I can even hear my mother’s voice in my head forever admonishing me, her eldest and most serious daughter, “Put a smile on your face, Bonnie! Nobody wants to see your long face! You look so much prettier when you smile.”

27 thoughts on “Instant Facelift”

  1. Hi Bonnie, this is so true! Many cultures are not as friendly and open as Mexicans but I’ve found a smile changes everything everywhere. I wonder whether others have had my experience — when I’m wearing a mask, I’m more conscious of smiling with my eyes and that’s even MORE endorphin-inducing! Abrazos Mija. xoxox

    1. Yes, querida Kim! I find that (smiling with eyes while wearing a mask) to be SO true too. Even the little kids see such smiles and smile back. Did you see my amiga Teresa’s quote in Spanish? — “Toda la gente sonrie en un mismo idioma.”

  2. Your blog posts make me smile Bonnie. With mask wearing I’ve tried to make my eyes smile, too, but not much luck. For someone whose face frowns in its resting state, I have to remember to smile. It’s easier in SMA since it’s polite to smile at everyone along with the greetings.

  3. Dear Bon,
    Americans don’t smile enough. As an ex-New Yorker I can attest to the way they maintain their street-face, yet underneath they can be quite sociable and warm.
    Boston is far worse. People are even less friendly here, and I think it goes deeper into who they are.
    I’m grateful to work at a school that fosters a welcoming and accepting atmosphere. I work in a place that is quite friendly, and it makes day-to-day life more fulfilling, both personally and professionally.

    1. Yes, Paul dear, it’s not until we live for a while in a more relaxed culture (country) that we realize how stressful life in the U.S. is and how that affects our daily human interactions (no time for niceties or even passing smiles). I’m glad your work life at the school where you’ve been teaching has been warm and friendly. What will do you when you retire from it? 🙂

  4. There’s actually a huge social media movement, a backlash from young women in the US, who perceive the “you look prettier when you smile”, as mysogynistic. Their premise is that men feel better when women smile at them. And that the reciprocal courtesy is not to be expected unless a man wants something from you.

    City folks often are taught that such engagement is unsafe, and indicates openness to stranger danger. That, plus the fact that many from the US are indeed sad, depressed or scared, often for good reasons, makes this post especially important. One of the things I so love about San Miguel is the open hearted engagement of locals. I too tell my serious self to lift my face, smile and engage, and hope that my new Mexican friends don’t give up on us gringos. We need them to teach us a better way of life.
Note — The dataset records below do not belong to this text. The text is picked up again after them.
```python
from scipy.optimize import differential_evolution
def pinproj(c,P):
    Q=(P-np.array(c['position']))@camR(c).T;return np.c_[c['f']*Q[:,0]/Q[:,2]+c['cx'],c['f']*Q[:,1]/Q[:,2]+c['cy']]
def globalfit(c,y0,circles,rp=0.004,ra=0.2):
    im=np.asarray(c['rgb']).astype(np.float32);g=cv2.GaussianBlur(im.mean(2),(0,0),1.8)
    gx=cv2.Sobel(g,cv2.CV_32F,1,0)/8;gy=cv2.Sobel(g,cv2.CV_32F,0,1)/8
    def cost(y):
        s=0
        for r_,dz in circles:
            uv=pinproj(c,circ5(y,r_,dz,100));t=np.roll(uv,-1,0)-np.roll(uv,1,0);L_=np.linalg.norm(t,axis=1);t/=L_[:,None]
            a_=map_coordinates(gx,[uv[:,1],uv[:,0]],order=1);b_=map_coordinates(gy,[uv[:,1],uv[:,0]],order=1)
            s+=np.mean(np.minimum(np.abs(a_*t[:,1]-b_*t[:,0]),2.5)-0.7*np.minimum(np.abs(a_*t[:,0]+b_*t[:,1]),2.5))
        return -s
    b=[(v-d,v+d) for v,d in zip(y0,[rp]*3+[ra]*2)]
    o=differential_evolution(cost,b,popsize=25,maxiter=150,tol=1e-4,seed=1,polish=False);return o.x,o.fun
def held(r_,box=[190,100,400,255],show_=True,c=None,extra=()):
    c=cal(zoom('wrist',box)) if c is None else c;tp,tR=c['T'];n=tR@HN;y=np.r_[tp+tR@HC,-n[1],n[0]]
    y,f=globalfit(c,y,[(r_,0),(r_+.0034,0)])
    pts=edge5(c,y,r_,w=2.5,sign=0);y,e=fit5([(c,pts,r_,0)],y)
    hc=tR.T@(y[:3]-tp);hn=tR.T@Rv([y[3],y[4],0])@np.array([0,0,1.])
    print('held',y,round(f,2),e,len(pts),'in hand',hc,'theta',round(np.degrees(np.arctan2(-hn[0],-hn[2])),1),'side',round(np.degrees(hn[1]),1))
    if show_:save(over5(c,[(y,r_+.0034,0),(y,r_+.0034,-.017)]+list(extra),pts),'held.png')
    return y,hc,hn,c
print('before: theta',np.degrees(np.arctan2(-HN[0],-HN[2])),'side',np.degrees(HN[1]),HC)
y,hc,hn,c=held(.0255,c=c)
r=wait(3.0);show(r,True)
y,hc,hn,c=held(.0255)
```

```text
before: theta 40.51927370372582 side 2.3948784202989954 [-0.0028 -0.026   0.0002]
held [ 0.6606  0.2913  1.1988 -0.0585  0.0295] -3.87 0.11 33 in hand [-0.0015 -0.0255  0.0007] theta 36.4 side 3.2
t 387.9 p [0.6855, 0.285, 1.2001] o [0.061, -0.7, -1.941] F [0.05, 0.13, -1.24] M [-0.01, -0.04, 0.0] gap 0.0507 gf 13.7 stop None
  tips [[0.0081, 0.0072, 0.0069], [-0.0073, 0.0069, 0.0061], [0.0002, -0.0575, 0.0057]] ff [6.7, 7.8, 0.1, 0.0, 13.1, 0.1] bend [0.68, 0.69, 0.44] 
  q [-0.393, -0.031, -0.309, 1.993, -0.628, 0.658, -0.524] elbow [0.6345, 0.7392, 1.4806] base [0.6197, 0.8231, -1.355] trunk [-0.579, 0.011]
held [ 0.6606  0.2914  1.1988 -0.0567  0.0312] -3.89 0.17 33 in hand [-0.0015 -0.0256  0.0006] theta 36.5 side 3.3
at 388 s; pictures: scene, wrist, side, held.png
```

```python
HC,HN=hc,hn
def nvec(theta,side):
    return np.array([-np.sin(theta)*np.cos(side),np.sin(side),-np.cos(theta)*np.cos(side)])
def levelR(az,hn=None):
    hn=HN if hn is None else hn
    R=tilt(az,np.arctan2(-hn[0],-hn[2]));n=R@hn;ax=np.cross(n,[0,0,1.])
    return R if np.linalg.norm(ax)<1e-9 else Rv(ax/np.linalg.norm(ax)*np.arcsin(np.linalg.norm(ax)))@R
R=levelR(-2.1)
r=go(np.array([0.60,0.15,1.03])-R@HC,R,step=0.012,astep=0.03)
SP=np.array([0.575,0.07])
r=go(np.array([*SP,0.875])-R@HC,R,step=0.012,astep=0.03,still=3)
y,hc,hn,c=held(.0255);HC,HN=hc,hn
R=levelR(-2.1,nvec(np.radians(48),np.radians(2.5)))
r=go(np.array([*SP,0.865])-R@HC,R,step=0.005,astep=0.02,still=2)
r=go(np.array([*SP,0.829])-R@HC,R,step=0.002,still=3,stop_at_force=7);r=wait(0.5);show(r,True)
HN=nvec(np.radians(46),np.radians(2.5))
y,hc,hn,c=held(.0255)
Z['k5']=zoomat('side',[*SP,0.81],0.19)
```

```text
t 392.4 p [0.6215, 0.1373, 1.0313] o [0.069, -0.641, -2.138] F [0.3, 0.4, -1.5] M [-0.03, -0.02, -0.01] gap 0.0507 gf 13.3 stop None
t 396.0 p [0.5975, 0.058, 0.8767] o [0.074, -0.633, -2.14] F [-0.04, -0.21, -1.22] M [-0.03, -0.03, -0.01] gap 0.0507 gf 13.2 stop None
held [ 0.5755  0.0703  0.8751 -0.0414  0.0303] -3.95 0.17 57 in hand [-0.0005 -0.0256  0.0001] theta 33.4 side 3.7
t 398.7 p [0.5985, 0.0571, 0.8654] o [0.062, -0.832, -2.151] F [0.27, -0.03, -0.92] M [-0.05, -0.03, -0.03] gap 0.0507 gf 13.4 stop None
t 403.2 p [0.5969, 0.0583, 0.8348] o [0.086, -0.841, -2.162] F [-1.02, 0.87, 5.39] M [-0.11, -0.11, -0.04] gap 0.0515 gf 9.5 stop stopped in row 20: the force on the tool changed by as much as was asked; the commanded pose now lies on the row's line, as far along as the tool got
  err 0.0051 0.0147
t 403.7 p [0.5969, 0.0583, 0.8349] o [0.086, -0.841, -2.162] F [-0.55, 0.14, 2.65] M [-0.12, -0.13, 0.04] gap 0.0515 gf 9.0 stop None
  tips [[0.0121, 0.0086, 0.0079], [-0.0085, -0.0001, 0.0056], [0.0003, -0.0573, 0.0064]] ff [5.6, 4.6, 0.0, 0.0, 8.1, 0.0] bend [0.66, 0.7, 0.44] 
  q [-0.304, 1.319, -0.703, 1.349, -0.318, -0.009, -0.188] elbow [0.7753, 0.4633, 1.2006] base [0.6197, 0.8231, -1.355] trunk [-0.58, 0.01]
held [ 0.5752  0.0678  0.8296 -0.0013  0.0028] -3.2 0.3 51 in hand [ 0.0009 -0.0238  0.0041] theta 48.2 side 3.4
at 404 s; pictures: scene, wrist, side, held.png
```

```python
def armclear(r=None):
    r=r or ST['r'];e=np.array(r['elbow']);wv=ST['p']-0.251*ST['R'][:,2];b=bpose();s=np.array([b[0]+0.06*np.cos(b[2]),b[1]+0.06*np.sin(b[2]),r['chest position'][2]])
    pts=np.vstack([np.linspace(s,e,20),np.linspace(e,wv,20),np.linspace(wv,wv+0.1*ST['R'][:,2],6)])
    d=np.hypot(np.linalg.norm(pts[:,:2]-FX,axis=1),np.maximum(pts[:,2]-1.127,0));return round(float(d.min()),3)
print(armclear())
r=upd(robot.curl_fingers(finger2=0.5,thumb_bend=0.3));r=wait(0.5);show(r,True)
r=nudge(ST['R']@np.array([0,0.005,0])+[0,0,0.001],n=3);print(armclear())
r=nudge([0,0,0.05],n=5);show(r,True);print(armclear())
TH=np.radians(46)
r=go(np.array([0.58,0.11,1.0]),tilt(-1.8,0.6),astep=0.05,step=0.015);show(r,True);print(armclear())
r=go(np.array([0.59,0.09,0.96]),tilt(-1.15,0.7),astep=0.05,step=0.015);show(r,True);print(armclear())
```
    1. Yes, yes, yes, dear Anna, “we need them to teach us a better way of life.” And I, too, hope that they “don’t give up on us gringos.” In the Peace Corps we were trained to behave like appreciative guests in our host countries. We gringos living happily and peacefully in Mexico would be wise to think of ourselves as fortunate guests as well.

    2. Excellent point about the mysogynistic interpretation here. Even terms of endearment are frowned upon and many men who already suffer from being socially awkward stand the risk of being accused or worse, cancelled. I’ve recently moved to a neighborhood near the metropolis I’ve always called home and am so moved by how many people here look at passerbys and Smile!! It has made me smile more and I’m happier for it. A recent episode of CBS Sunday Morning claimed people with Latin roots are considered the happiest people on earth! Let’s learn from that!

  5. Almost every day, Sr. Roberto and I walk past a hotel where the valets are congregated out front. We always call out an enthusiastic “Buenos Dias” and they do the same with one hand over their hearts and a slight head bow. It’s hard to describe the joy that brings.

  6. Just now reading this. I like the old saying ‘ smile in the world smiles with you, cry and you cry alone.’ And I had to laugh at the words ‘ long face’ – I think my mom used those same words!